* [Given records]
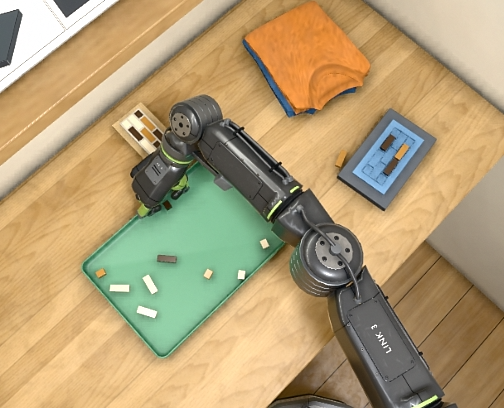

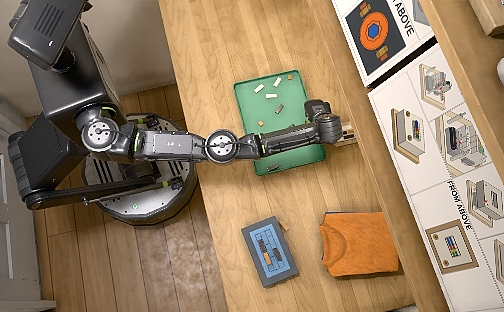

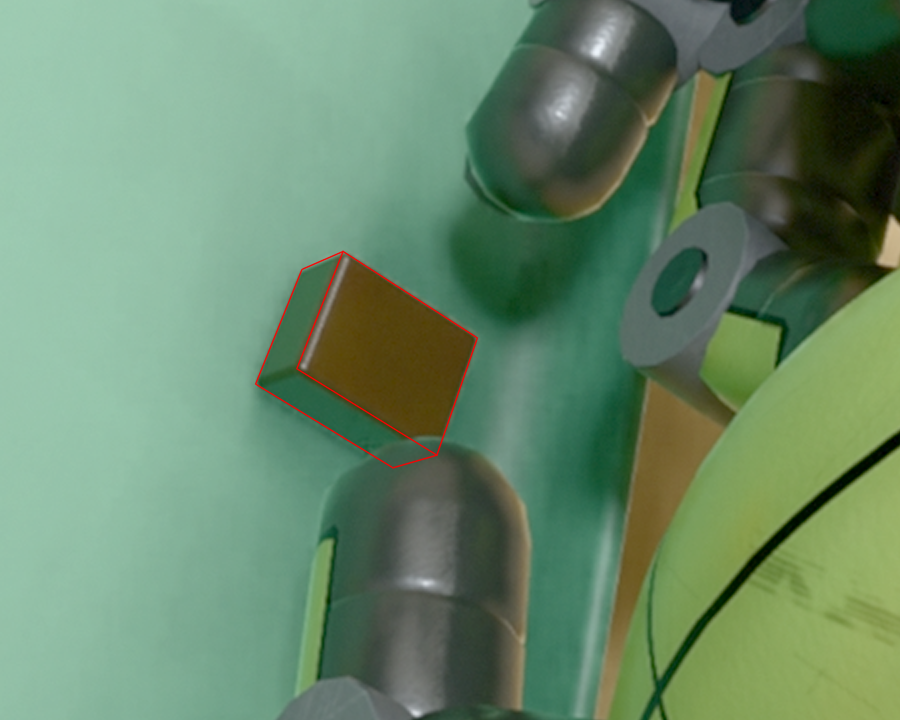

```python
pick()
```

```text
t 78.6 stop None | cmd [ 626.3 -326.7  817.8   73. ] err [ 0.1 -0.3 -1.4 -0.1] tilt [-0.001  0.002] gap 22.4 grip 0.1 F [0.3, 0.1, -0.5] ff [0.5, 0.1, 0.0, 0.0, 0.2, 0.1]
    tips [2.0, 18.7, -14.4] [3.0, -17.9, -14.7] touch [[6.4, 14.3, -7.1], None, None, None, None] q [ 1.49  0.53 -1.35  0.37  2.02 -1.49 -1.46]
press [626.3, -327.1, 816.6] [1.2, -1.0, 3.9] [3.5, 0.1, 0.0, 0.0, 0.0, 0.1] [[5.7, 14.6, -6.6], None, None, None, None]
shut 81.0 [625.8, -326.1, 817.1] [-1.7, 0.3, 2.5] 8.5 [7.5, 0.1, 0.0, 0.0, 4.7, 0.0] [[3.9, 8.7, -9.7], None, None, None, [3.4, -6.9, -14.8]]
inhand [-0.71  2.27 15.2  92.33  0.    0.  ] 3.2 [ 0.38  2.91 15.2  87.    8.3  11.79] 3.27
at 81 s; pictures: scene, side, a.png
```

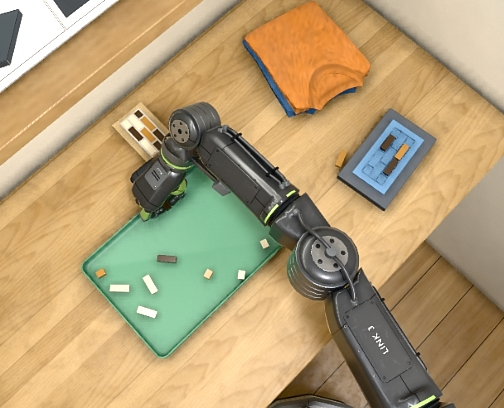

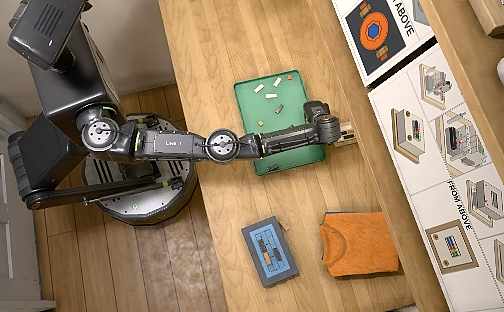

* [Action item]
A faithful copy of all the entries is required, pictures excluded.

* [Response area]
```python
pick()
```

```text
t 78.6 stop None | cmd [ 626.3 -326.7  817.8   73. ] err [ 0.1 -0.3 -1.4 -0.1] tilt [-0.001  0.002] gap 22.4 grip 0.1 F [0.3, 0.1, -0.5] ff [0.5, 0.1, 0.0, 0.0, 0.2, 0.1]
    tips [2.0, 18.7, -14.4] [3.0, -17.9, -14.7] touch [[6.4, 14.3, -7.1], None, None, None, None] q [ 1.49  0.53 -1.35  0.37  2.02 -1.49 -1.46]
press [626.3, -327.1, 816.6] [1.2, -1.0, 3.9] [3.5, 0.1, 0.0, 0.0, 0.0, 0.1] [[5.7, 14.6, -6.6], None, None, None, None]
shut 81.0 [625.8, -326.1, 817.1] [-1.7, 0.3, 2.5] 8.5 [7.5, 0.1, 0.0, 0.0, 4.7, 0.0] [[3.9, 8.7, -9.7], None, None, None, [3.4, -6.9, -14.8]]
inhand [-0.71  2.27 15.2  92.33  0.    0.  ] 3.2 [ 0.38  2.91 15.2  87.    8.3  11.79] 3.27
at 81 s; pictures: scene, side, a.png
```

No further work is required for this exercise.